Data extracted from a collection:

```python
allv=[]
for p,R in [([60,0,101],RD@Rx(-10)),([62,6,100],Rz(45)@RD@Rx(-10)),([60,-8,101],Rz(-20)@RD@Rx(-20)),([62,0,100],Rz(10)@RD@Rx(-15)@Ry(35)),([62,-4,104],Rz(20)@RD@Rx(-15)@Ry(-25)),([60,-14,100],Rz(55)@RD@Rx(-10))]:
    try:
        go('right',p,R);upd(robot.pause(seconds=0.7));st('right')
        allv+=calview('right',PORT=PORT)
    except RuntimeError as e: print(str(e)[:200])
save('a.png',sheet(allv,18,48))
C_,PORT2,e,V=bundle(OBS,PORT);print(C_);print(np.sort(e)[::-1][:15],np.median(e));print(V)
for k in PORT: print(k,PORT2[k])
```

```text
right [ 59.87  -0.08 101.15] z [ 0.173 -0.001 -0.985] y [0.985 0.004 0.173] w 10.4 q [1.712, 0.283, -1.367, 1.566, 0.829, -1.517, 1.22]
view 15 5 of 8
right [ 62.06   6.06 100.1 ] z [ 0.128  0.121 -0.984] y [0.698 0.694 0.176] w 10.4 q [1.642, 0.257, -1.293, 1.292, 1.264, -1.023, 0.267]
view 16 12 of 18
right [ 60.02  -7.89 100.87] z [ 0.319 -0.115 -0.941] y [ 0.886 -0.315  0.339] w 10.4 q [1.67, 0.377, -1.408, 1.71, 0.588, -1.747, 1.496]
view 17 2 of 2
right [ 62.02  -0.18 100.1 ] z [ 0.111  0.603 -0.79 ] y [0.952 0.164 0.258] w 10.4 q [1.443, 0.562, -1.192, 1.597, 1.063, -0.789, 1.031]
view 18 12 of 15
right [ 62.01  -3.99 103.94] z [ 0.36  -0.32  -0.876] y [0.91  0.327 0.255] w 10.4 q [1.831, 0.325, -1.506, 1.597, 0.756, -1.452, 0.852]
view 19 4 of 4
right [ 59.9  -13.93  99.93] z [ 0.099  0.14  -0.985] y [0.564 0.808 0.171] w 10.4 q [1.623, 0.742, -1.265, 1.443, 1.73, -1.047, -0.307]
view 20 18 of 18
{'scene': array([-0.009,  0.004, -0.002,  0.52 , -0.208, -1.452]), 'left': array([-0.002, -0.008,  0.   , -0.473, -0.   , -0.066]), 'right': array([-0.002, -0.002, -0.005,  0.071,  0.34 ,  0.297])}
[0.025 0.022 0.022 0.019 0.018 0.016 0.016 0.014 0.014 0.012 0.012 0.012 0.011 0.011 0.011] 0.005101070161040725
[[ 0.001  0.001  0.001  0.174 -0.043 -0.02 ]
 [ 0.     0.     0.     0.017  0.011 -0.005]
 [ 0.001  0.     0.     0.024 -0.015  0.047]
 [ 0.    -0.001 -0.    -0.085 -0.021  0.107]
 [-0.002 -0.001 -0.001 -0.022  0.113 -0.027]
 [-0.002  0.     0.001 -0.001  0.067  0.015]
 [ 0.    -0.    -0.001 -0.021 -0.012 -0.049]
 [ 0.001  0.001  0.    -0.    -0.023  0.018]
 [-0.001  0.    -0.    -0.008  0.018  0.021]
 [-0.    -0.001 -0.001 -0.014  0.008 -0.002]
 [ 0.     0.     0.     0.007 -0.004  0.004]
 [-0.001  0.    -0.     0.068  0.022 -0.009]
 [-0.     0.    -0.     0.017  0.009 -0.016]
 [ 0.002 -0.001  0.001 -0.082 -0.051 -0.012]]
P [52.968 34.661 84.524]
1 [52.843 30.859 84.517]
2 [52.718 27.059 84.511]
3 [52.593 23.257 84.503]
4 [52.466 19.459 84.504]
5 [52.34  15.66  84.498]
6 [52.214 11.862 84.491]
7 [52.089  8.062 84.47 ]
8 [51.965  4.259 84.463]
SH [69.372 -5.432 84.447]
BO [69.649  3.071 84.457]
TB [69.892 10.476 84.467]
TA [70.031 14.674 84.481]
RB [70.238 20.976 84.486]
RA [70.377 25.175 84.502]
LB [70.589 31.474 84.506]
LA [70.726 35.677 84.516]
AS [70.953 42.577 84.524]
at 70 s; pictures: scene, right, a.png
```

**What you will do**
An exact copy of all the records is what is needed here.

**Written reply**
```python
allv=[]
for p,R in [([60,0,101],RD@Rx(-10)),([62,6,100],Rz(45)@RD@Rx(-10)),([60,-8,101],Rz(-20)@RD@Rx(-20)),([62,0,100],Rz(10)@RD@Rx(-15)@Ry(35)),([62,-4,104],Rz(20)@RD@Rx(-15)@Ry(-25)),([60,-14,100],Rz(55)@RD@Rx(-10))]:
    try:
        go('right',p,R);upd(robot.pause(seconds=0.7));st('right')
        allv+=calview('right',PORT=PORT)
    except RuntimeError as e: print(str(e)[:200])
save('a.png',sheet(allv,18,48))
C_,PORT2,e,V=bundle(OBS,PORT);print(C_);print(np.sort(e)[::-1][:15],np.median(e));print(V)
for k in PORT: print(k,PORT2[k])
```

```text
right [ 59.87  -0.08 101.15] z [ 0.173 -0.001 -0.985] y [0.985 0.004 0.173] w 10.4 q [1.712, 0.283, -1.367, 1.566, 0.829, -1.517, 1.22]
view 15 5 of 8
right [ 62.06   6.06 100.1 ] z [ 0.128  0.121 -0.984] y [0.698 0.694 0.176] w 10.4 q [1.642, 0.257, -1.293, 1.292, 1.264, -1.023, 0.267]
view 16 12 of 18
right [ 60.02  -7.89 100.87] z [ 0.319 -0.115 -0.941] y [ 0.886 -0.315  0.339] w 10.4 q [1.67, 0.377, -1.408, 1.71, 0.588, -1.747, 1.496]
view 17 2 of 2
right [ 62.02  -0.18 100.1 ] z [ 0.111  0.603 -0.79 ] y [0.952 0.164 0.258] w 10.4 q [1.443, 0.562, -1.192, 1.597, 1.063, -0.789, 1.031]
view 18 12 of 15
right [ 62.01  -3.99 103.94] z [ 0.36  -0.32  -0.876] y [0.91  0.327 0.255] w 10.4 q [1.831, 0.325, -1.506, 1.597, 0.756, -1.452, 0.852]
view 19 4 of 4
right [ 59.9  -13.93  99.93] z [ 0.099  0.14  -0.985] y [0.564 0.808 0.171] w 10.4 q [1.623, 0.742, -1.265, 1.443, 1.73, -1.047, -0.307]
view 20 18 of 18
{'scene': array([-0.009,  0.004, -0.002,  0.52 , -0.208, -1.452]), 'left': array([-0.002, -0.008,  0.   , -0.473, -0.   , -0.066]), 'right': array([-0.002, -0.002, -0.005,  0.071,  0.34 ,  0.297])}
[0.025 0.022 0.022 0.019 0.018 0.016 0.016 0.014 0.014 0.012 0.012 0.012 0.011 0.011 0.011] 0.005101070161040725
[[ 0.001  0.001  0.001  0.174 -0.043 -0.02 ]
 [ 0.     0.     0.     0.017  0.011 -0.005]
 [ 0.001  0.     0.     0.024 -0.015  0.047]
 [ 0.    -0.001 -0.    -0.085 -0.021  0.107]
 [-0.002 -0.001 -0.001 -0.022  0.113 -0.027]
 [-0.002  0.     0.001 -0.001  0.067  0.015]
 [ 0.    -0.    -0.001 -0.021 -0.012 -0.049]
 [ 0.001  0.001  0.    -0.    -0.023  0.018]
 [-0.001  0.    -0.    -0.008  0.018  0.021]
 [-0.    -0.001 -0.001 -0.014  0.008 -0.002]
 [ 0.     0.     0.     0.007 -0.004  0.004]
 [-0.001  0.    -0.     0.068  0.022 -0.009]
 [-0.     0.    -0.     0.017  0.009 -0.016]
 [ 0.002 -0.001  0.001 -0.082 -0.051 -0.012]]
P [52.968 34.661 84.524]
1 [52.843 30.859 84.517]
2 [52.718 27.059 84.511]
3 [52.593 23.257 84.503]
4 [52.466 19.459 84.504]
5 [52.34  15.66  84.498]
6 [52.214 11.862 84.491]
7 [52.089  8.062 84.47 ]
8 [51.965  4.259 84.463]
SH [69.372 -5.432 84.447]
BO [69.649  3.071 84.457]
TB [69.892 10.476 84.467]
TA [70.031 14.674 84.481]
RB [70.238 20.976 84.486]
RA [70.377 25.175 84.502]
LB [70.589 31.474 84.506]
LA [70.726 35.677 84.516]
AS [70.953 42.577 84.524]
at 70 s; pictures: scene, right, a.png
```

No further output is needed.